Mackenzie J. Lowry graduated from Harvard College with Highest Honors in History and Science with a secondary field in Global Health and Health Policy. She has been honored by Seventeen and Glamour magazines, being named one of Glamour's Top 10 College Women 2010 and appearing on The Today Show for her efforts. Her work has been honored by scholarship organizations such as Best Buy, Discover Card, ShopKo, and Coca-Cola. She has been profiled by several newspapers and online publications such as "Facing History and Ourselves," an organization supported by the Reebok Human Rights Foundation. An experienced anti-tobacco speaker, she has traveled across the country working to inspire fellow advocates, speaking at events such as the Young Presidents Organization Global Leadership Conference and the Johns Hopkins University Center for Social Concern Conference.
She began her work for tobacco-free legislation in high school, after her father, a longtime smoker, passed away from lung cancer.

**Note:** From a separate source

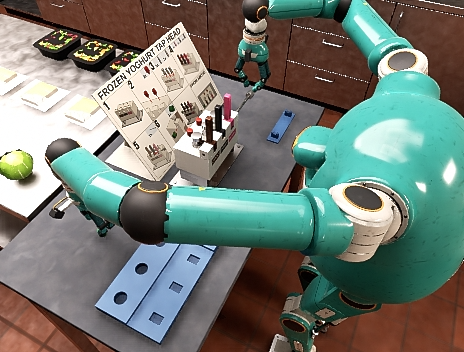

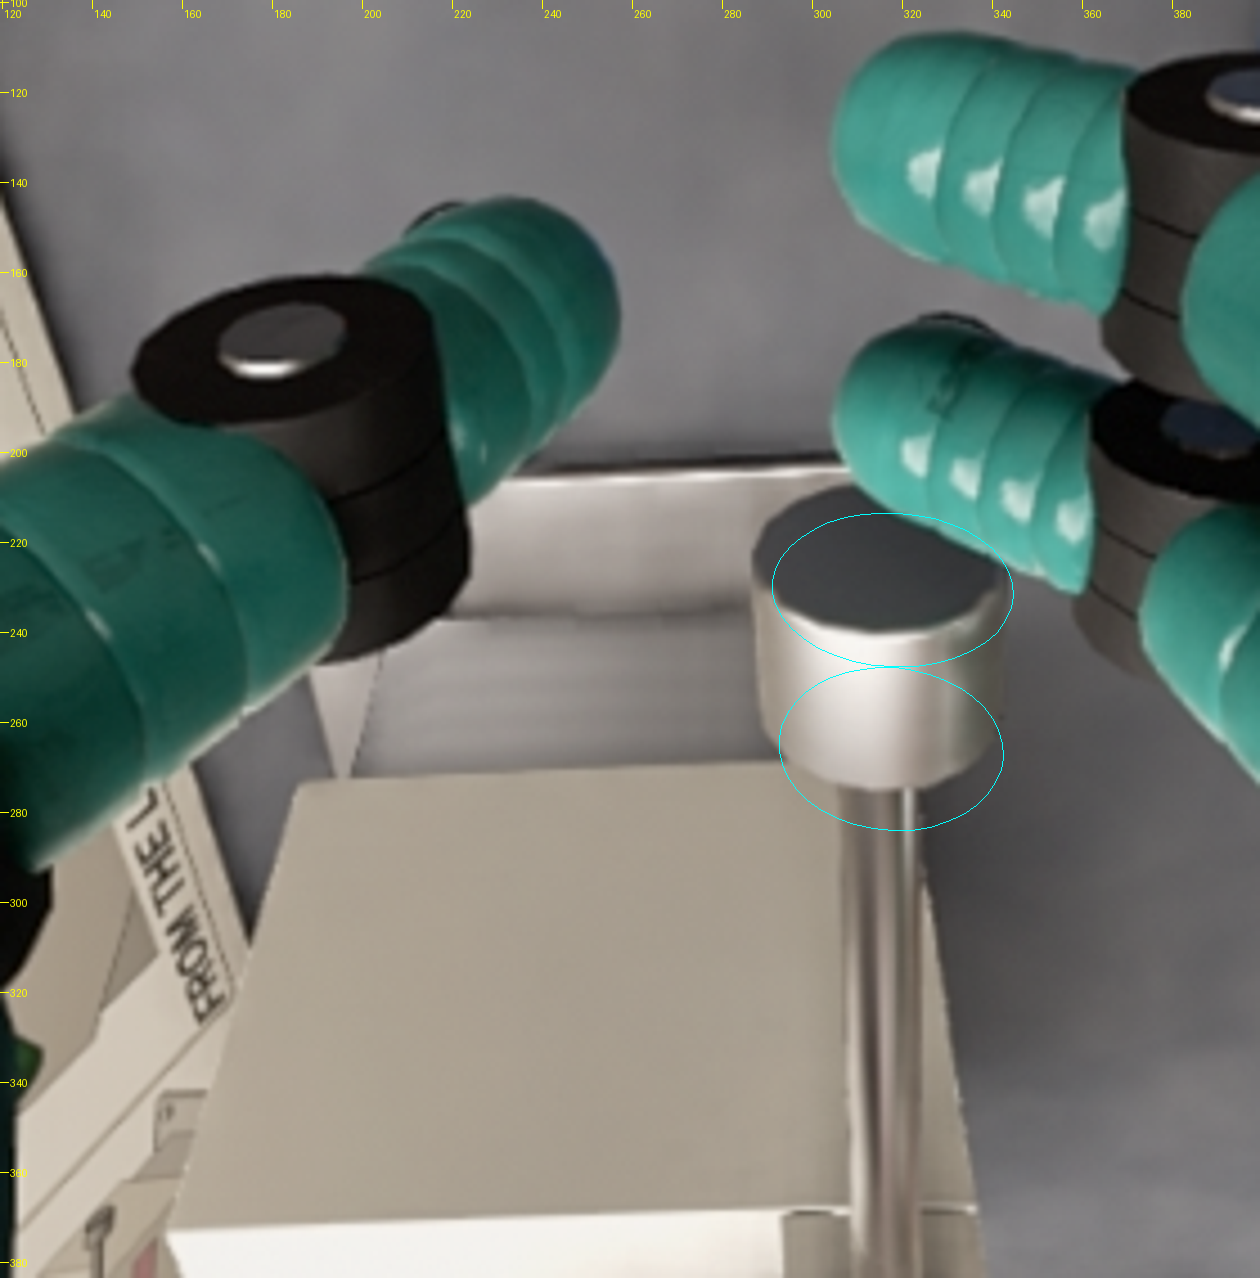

She worked with the American Cancer Society, the Iowa Health Initiative, and Clean Air For Everyone Iowa to advocate for life-saving tobacco control legislation in her home state of Iowa. In 2006, she was named the American Cancer Society's Iowa Youth Advocate of the Year, and was selected as her district representative to attend the American Cancer Society's "Celebration on the Hill" in Washington, D.C. and advocate for the Congressional Cancer Promise. Upon her admittance to Harvard, she was given a one-year deferral and used that time to fully commit to the cause, working for the American Cancer Society to see Iowa's $1 cigarette tax passed by the state legislature. As the legislation was signed into law, the Governor of Iowa cited her personally in his speech.
At Harvard, she worked for the American Cancer Society's International Affairs Department throughout her time as an undergraduate. She continued her tobacco control work by co-founding the Harvard Institute of Politics Tobacco Control Policy Group during her sophomore year of college. Alongside the policy group, she advocated for six years to create a policy change that resulted in Harvard Yard going tobacco-free in August 2014. Academically, she focused on the history of medicine and wrote her senior honors thesis under the guidance of celebrated author of The Cigarette Century, Dr. Allan Brandt.